Graph neural networks (GNNs) are widely used for learning on graph datasets derived from various real-world scenarios. Learning from extremely large graphs requires distributed training, and mini-batching with sampling is a popular approach for parallelizing GNN training. Existing distributed mini-batch approaches have significant performance bottlenecks due to expensive sampling methods and limited scaling when using data parallelism. In this work, we present ScaleGNN, a 4D parallel framework for scalable mini-batch GNN training that combines communication-free distributed sampling, 3D parallel matrix multiplication (PMM), and data parallelism. ScaleGNN introduces a uniform vertex sampling algorithm, enabling each process (GPU device) to construct its local mini-batch, i.e., subgraph partitions without any inter-process communication. 3D PMM enables scaling mini-batch training to much larger GPU counts than vanilla data parallelism with significantly lower communication overheads. We also present additional optimizations to overlap sampling with training, reduce communication overhead by sending data in lower precision, kernel fusion, and communication-computation overlap. We evaluate ScaleGNN on five graph datasets and demonstrate strong scaling up to 2048 GPUs on Perlmutter, 2048 GCDs on Frontier, and 1024 GPUs on Tuolumne. On Perlmutter, ScaleGNN achieves 3.5x end-to-end training speedup over the SOTA baseline on ogbn-products.

Figures (8)

• Figure 1: Three families of sampling algorithms. (a) Node-wise sampling. (b) Layer-wise sampling. (c) Subgraph-based sampling.
• Figure 2: Model architecture in ScaleGNN. Vertex features and the graph adjacency matrix enter an input projection (GEMM) that maps features to a uniform hidden dimension. The projected features then pass through GNN layers, each comprising a GCN convolution (SpMM aggregation followed by GEMM update), RMSNorm, ReLU, dropout, and a residual connection. An output head (GEMM) produces the final class logits.
• Figure 3: ScaleGNN uniform vertex sampling. (Left) Uniform vertex sampling on the original graph. Selected vertices are shown in green. (Upper right) The full adjacency matrix with sampled rows and columns highlighted, and the induced subgraph adjacency retaining only edges between selected vertices. (Lower right) Distributed sampling: the adjacency matrix is partitioned across GPUs, each independently sampling its local shard.
• Figure 4: 3D PMM forward pass in ScaleGNN with eight GPUs arranged in a $2{\times}2{\times}2$ grid ($X{\times}Y{\times}Z$).
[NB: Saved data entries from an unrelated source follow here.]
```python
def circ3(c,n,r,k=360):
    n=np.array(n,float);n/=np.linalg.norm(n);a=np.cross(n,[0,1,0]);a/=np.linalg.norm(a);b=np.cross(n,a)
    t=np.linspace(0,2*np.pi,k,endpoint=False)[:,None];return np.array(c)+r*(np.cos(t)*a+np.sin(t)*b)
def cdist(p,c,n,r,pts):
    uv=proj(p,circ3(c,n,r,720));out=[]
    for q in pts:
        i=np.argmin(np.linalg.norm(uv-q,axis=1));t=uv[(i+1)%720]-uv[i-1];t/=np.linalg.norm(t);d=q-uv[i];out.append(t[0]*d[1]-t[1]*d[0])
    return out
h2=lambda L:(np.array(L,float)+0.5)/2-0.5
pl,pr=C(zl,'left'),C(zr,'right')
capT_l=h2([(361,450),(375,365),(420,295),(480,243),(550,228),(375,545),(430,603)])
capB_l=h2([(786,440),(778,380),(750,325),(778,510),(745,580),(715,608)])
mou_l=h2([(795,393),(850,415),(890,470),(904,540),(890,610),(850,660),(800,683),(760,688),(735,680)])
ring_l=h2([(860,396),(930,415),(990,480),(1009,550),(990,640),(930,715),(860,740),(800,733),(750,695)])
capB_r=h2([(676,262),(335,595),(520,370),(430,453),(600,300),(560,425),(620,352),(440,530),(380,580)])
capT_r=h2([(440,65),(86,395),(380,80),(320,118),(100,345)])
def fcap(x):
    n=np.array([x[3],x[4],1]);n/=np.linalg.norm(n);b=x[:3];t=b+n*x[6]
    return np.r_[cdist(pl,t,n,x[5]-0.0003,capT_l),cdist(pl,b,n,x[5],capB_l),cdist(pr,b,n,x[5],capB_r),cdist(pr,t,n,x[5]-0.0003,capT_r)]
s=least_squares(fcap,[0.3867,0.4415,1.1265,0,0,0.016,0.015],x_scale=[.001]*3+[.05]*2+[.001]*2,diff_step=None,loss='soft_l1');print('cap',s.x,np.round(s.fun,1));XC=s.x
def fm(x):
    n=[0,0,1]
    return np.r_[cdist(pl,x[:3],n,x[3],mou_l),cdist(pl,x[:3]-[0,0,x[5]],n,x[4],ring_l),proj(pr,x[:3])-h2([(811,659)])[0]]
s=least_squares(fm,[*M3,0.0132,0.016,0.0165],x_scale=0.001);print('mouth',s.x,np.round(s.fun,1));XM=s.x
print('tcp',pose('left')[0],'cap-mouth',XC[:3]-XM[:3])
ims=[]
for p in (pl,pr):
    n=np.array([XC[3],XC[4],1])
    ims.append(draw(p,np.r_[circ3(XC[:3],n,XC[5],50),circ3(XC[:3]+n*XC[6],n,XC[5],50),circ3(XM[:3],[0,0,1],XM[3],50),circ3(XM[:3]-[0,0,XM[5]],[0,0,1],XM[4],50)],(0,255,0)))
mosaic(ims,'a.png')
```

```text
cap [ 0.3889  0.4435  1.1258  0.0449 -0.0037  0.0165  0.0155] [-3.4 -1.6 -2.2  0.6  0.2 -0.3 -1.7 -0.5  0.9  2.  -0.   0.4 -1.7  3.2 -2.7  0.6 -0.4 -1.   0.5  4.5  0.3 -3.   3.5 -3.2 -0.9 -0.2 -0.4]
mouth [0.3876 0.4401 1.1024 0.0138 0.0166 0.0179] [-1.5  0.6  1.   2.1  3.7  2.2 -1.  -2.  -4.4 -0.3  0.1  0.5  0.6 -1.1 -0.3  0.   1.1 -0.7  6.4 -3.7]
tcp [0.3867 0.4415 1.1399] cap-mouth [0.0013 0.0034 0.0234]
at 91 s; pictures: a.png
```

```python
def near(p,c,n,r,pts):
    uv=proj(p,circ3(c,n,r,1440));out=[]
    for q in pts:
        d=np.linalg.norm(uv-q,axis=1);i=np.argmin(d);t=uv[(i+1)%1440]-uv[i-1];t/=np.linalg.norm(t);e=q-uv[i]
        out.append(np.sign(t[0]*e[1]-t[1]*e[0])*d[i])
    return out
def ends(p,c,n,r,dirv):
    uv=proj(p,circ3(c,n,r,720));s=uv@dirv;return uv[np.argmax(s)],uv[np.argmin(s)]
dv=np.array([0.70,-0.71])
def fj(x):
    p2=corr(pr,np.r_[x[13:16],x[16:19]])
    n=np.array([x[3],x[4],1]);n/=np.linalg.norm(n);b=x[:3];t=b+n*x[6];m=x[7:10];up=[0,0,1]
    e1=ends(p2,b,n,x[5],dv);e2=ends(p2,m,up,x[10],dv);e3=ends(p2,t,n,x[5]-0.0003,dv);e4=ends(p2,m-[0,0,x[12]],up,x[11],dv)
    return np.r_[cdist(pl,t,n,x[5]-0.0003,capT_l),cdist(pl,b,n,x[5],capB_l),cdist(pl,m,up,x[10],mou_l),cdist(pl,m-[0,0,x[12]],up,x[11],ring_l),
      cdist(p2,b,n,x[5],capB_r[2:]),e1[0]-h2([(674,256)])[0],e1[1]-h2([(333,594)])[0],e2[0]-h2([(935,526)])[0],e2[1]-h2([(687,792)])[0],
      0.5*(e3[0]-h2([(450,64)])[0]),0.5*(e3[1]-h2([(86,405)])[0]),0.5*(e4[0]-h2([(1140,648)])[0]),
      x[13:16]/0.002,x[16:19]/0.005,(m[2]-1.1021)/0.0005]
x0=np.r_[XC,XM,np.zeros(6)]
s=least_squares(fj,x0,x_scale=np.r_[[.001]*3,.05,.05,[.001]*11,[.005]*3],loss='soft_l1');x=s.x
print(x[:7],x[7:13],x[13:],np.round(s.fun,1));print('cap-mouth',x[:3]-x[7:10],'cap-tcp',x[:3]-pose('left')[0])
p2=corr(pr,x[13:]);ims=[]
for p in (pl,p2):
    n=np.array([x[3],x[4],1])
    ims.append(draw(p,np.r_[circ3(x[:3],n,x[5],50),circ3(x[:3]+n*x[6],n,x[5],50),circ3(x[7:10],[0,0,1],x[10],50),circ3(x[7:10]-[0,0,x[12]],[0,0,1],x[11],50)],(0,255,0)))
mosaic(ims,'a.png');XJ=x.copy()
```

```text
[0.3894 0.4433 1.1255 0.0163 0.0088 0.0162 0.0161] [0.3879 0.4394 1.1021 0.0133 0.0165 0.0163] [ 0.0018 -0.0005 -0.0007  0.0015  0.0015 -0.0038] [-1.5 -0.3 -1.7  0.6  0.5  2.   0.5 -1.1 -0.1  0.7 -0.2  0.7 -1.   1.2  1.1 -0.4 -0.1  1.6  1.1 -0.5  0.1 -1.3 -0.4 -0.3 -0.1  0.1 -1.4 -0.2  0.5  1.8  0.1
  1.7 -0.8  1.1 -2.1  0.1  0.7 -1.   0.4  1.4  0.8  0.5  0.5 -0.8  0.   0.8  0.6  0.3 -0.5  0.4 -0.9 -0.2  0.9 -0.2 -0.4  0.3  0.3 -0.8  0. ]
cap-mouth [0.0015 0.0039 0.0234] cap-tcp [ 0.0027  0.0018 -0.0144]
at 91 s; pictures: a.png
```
Left: the input projection multiplies the input feature shards (IN, on the $ZX$-plane) by weight shards ($W$, on the $XY$-plane) and an all-reduce along $Z$ produces the projected features ($F$, on the $XY$-plane). Center: SpMM aggregation multiplies adjacency shards ($A$, on the $ZX$-plane) by $F$, followed by an all-reduce along $X$ to obtain the aggregated features ($H$). Right: the GEMM update multiplies $H$ by weight shards ($W$, on the $YX$-plane), and an all-reduce along $Y$ yields the layer output.
• Figure 5: Breakdown of epoch times on ogbn-products with a $2{\times}2{\times}2$ grid per data-parallel group (DP1: 8 GPUs; DP4: 32 GPUs) as each optimization is applied cumulatively.